PO może poprzeć nowy zapis w konstytucji UE
Lider Platformy Obywatelskiej Jan Rokita nie wyklucza poparcia przez jego partię nowej formuły zapisu w projekcie konstytucji UE, jeśli zapewni Polsce taką samą pozycję, jaką gwarantował system nicejski.
"Jeśli to nie będzie kapitulacja, tylko rozsądne porozumienie, takie, które gwarantuje Polsce pozycję, którą dał jej Traktat Nicejski, to tego typu porozumienie nie tylko poprzemy, ale do takiego porozumienia cały czas dążyliśmy" - powiedział Rokita dziennikarzom.
Według europejskich i polskich mediów, projekt zapisu w unijnej konstytucji, opracowany przez sekretariat Rady UE pod kierownictwem Javiera Solany, zakłada wprowadzenie, obok systemu podwójnej większości, definicji "mniejszości blokującej" decyzje podejmowane w Radzie UE. W myśl tego projektu możliwość zablokowanie decyzji miałoby od 3 do 5 państw zamieszkałych przez 10 - 15% ludności. Mieszkańcy Polski to ok. 8% ogółu ludności UE. Taki zapis dawałby Polsce nawet mocniejszą pozycję niż Traktat Nicejski.
Rokita, który jest autorem słynnego powiedzenia: "Nicea albo śmierć", przypomniał we wtorek, że system nicejski dał Polsce należną pozycję w Europie.

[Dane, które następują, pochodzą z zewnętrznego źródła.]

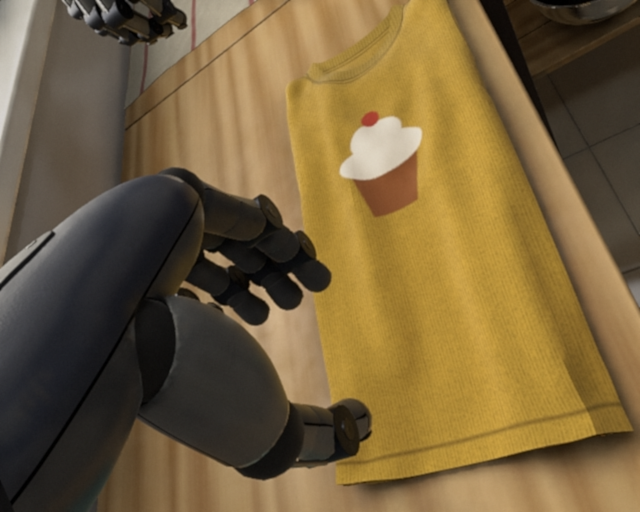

"To nie znaczy, że pozycja ta musi być zagwarantowana takim rozwiązaniem, jakie było w Traktacie Nicejskim" - podkreślił. "Ważne, że pozycja Polski nie może być gorsza niż przed Niceą. I to jest sensem naszego stanowiska. Na pogorszenie polskiej pozycji w stosunku do Traktatu Nicejskiego się nie zgodzimy. Na zapewnienie Polsce tej samej pozycji, którą miała w Traktacie Nicejskim, innymi metodami, zgodzimy się z entuzjazmem" - dodał.